Skutatos (pl. Skutatoi): The Byzantine infantryman, based on the ancient hoplite. He was armed with a spathion, a skutum, a kontarion, two or more rhiptaria and possibly a dagger and an axe. He would wear a conical iron helmet and a lamellar klibanion if positioned to the front of his bandon, or a padded jacket or felt vest if he was closer to the rear. Tagma skutatoi may well all have been afforded iron lamellar armour.
Skutum: The Byzantine infantry shield that gives the skutatoi their name. Usually kite or teardrop-shaped and painted identically within a bandon.
Spathion: The Byzantine infantry sword, derived from the Roman spatha. Up to a metre long, this straight blade was primarily for stabbing, but allowed slashing and hacking as well.
Strategos (pl. Strategoi): The themata armies of Byzantium were organised and led by such a man. The strategos was also responsible for governance of his thema.
Tagma (pl. Tagmata): The tagmata were the professional standing armies of the Byzantine Empire. They were traditionally clustered around Constantinople. These armies were formed to provide a central reserve, to meet enemy encroachment that could not be dealt with by the themata, and also to cow the potentially revolutionary power of those regional armies. They were well armoured, armed, paid and fed. Each tagma held several thousand men and was composed exclusively of cavalry or infantry. In the 11th century AD, some of these tagmata were moved closer to the borders to deal with emerging threats. In addition, a raft of smaller, ‘mercenary’ tagmata were formed in these regions, comprising largely of Rus, Normans and Franks.
Thema (pl. Themata): In the 7th century AD, as a result of the crisis caused by the Muslim conquests, the Byzantine military and administrative system was reformed: the old late Roman division between military and civil administration was abandoned, and the remains of the Eastern Roman Empire’s field armies were settled in great districts, the themata, that were named after those armies. The men of the themata would work their state-leased military lands in times of peace and then don their armour and weapons when summoned by the strategos to defend their thema or to set out on campaign alone or with the tagmata. The manpower of each thema varied vastly, with some able to field only a few thousand men while others could muster as many as ten or fifteen thousand men. The diagram at the front of the book depicts the structure these forces would be organised into. In the 11th century, the thematic system was in steep decline, with the tagmata gradually taking over as defenders of the borderlands.
Tourmarches (pl. Tourmarchai): A Byzantine officer in charge of the military forces and administration of a tourma.
Toxotes (pl. Toxotai): The Byzantine archer, lightly armoured with a felt jacket and armed with a composite bow and a dagger.
Tourma (pl.

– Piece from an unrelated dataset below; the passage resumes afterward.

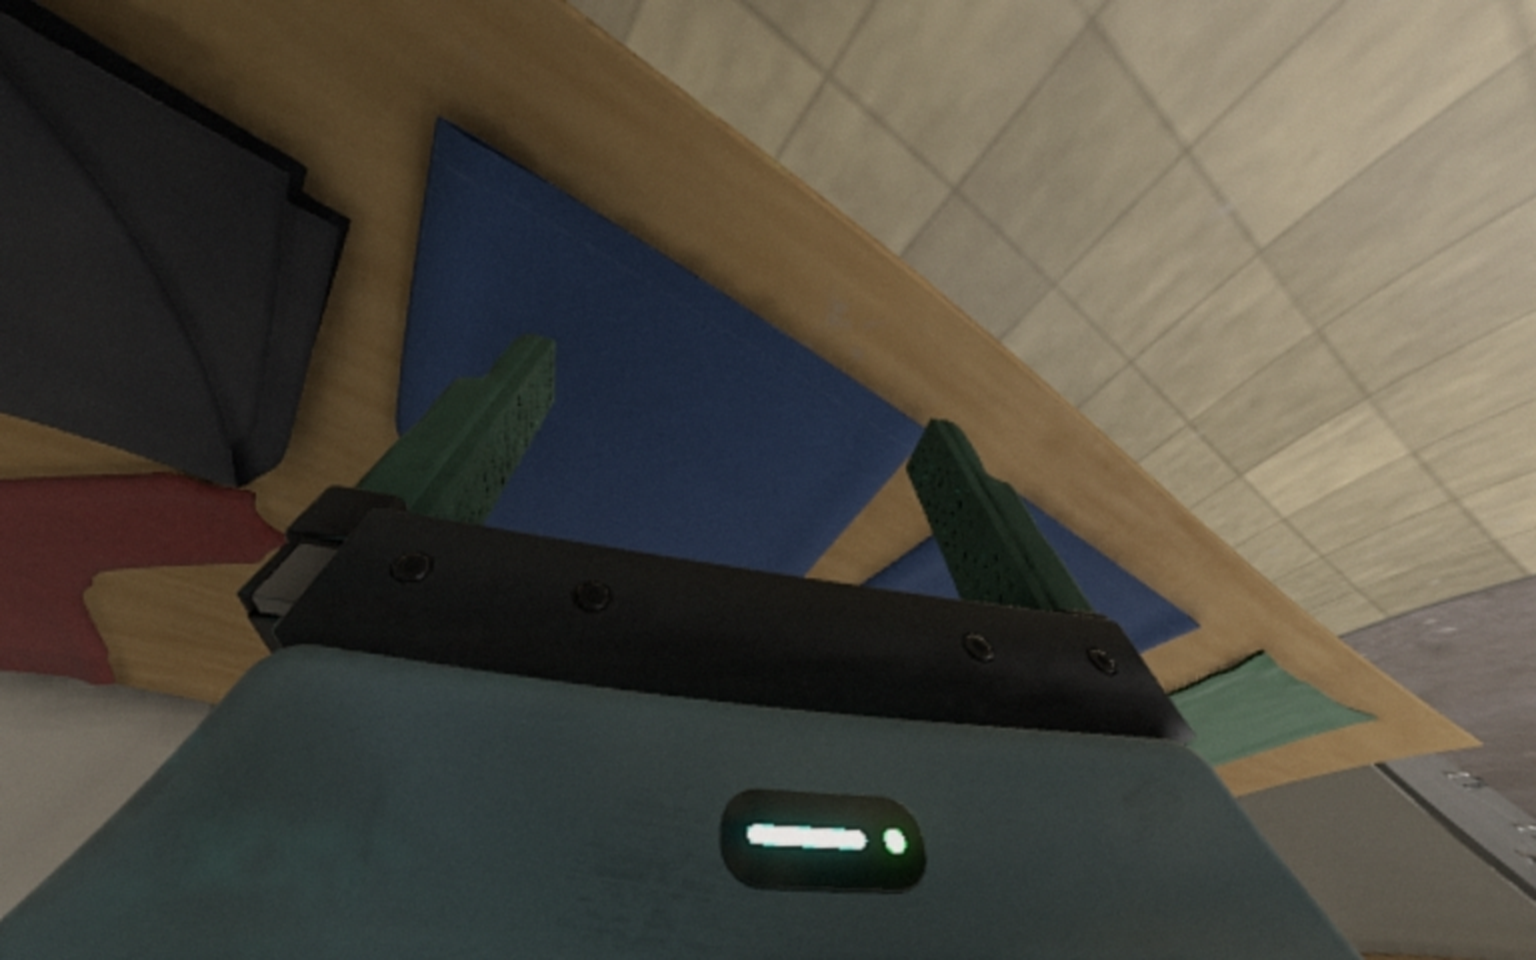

Tourmae): A subdivision of a Byzantine thema, commanded by a tourmarches. Each tourma was comprised of some two thousand soldiers of the thema army and encompassed a geographical subset of the thema lands.
Varangoi (sing. Varangos): An elite infantry unit of the Byzantine army, employed as personal bodyguards to the emperor. These axemen were primarily Rus or Germanic, and were thought to be both loyal and fierce in battle.
Yalma: A close-fitting, long-sleeved and knee-length silk shirt worn by Turkic peoples.
*The use of a sash to denote rank is backed up by historical texts, but the sash colours stated are speculative.